One concrete example: the controversy regarding homosexuality, viz. same-sex marriage and ordination of homosexuals as rabbis, which recently rocked Conservative Judaism both here and in the United States, is closely related to the widely-accepted assumption that homosexual orientation is in some sense predetermined, involuntary, and thus not subject to free will in any meaningful sense. Yet in the hundreds of pages of discussion by the best minds of the Conservative movement (at least those major positions that I have read), the issue of free-will vs. determinism is barely mentioned, even though shogeg karuv la-anus, the exemption from liability of one who acts through error tantamount to external compulsion, might have served as a more plausible basis for a permissive position, rather than the dubious heter by Dorff et al. for non-penetrative erotic acts, based on a rather cavalier disregard of Rabbinic and, per Rambam, even Torah prohibitions (but more on that another time). It seems to me that the issue of how to deal with people who seem to be forced by their genetic makeup to behave in ways forbidden by the Torah is a basic one, with far-reaching theological implications, deserving of serious discussion.

The second issue raised by the Izhbitzer, invoked by the image of all Israel dancing in a circle, is that of democracy, of the innate equality of all human beings. There is hardly need to elaborate upon the fact that this is a basic element of the contemporary cultural mood or mentalité; the post-modern reluctance to make any unequivocal moral, aesthetic, spiritual or other value judgments may be traced to the feeling that “Who am I to say that my opinion is truer than that of anyone else?” This is diametrically opposed to the traditional view of Judaism, which accepts the obvious differences between human beings in terms of intelligence, learning, talents and abilities of various sorts, and even moral sensibility.
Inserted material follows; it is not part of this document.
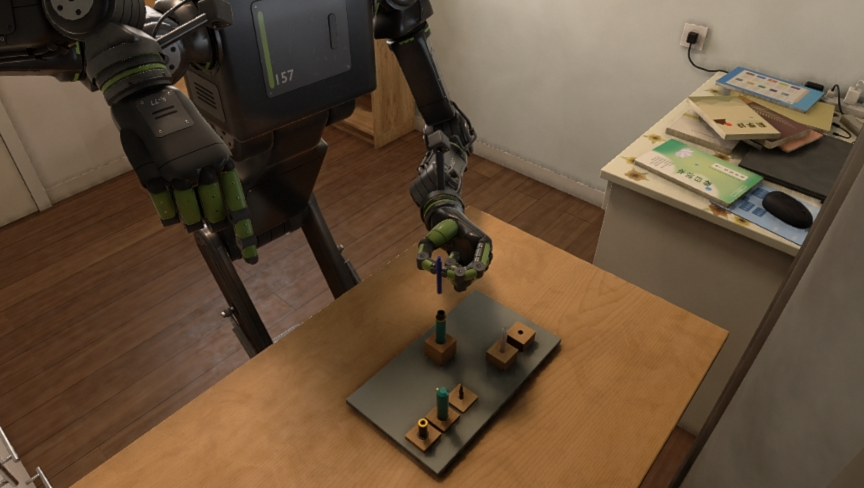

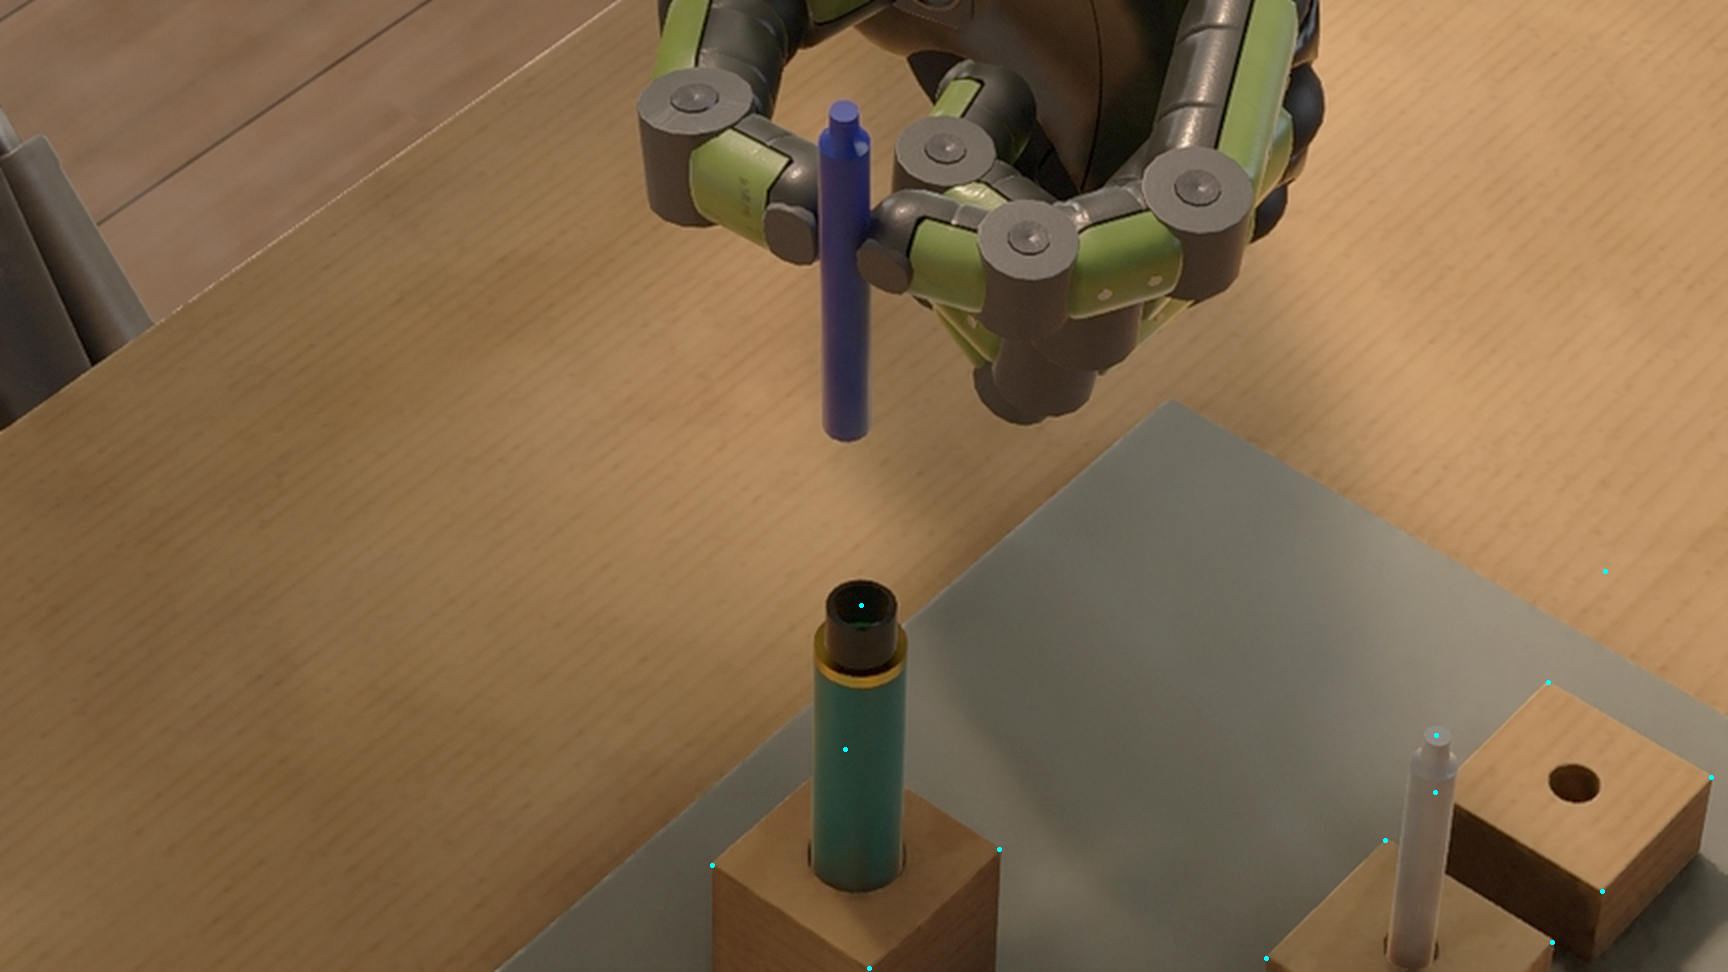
Moses is seen as the true teacher and prophet, the exclusive conduit for conveying the divine Torah to Israel, and as the paradigm for the authority of Sages in later generations. And yet, as the Izhbitzer observes, in the End of Days all will be equal in their direct experiencing of the immanent God. Korah’s “only” error was in “jumping the gun.”

I will conclude, very briefly, with a comment on the haftarah. What is implied by the choice of this particular reading (1 Sam 11:14-12:22)? On the face of it, it seems diametrically opposed to the message of the Korah story. Rather than the “populist” tendencies of Korah, here the people had practically begged Samuel to appoint a king, a centralized, authoritarian leader, “like all the other nations” (8:5)—to which Samuel is adamantly opposed, reminding them here that “the Lord your God [alone!] is your king” (12:12). Perhaps this haftarah was chosen for precisely that reason: that they must not give up on the messianic, utopian vision in which all stand directly before God as king; that the ideal of an egalitarian society, expressed davka through the mouth of Korah , is not a bad thing per se.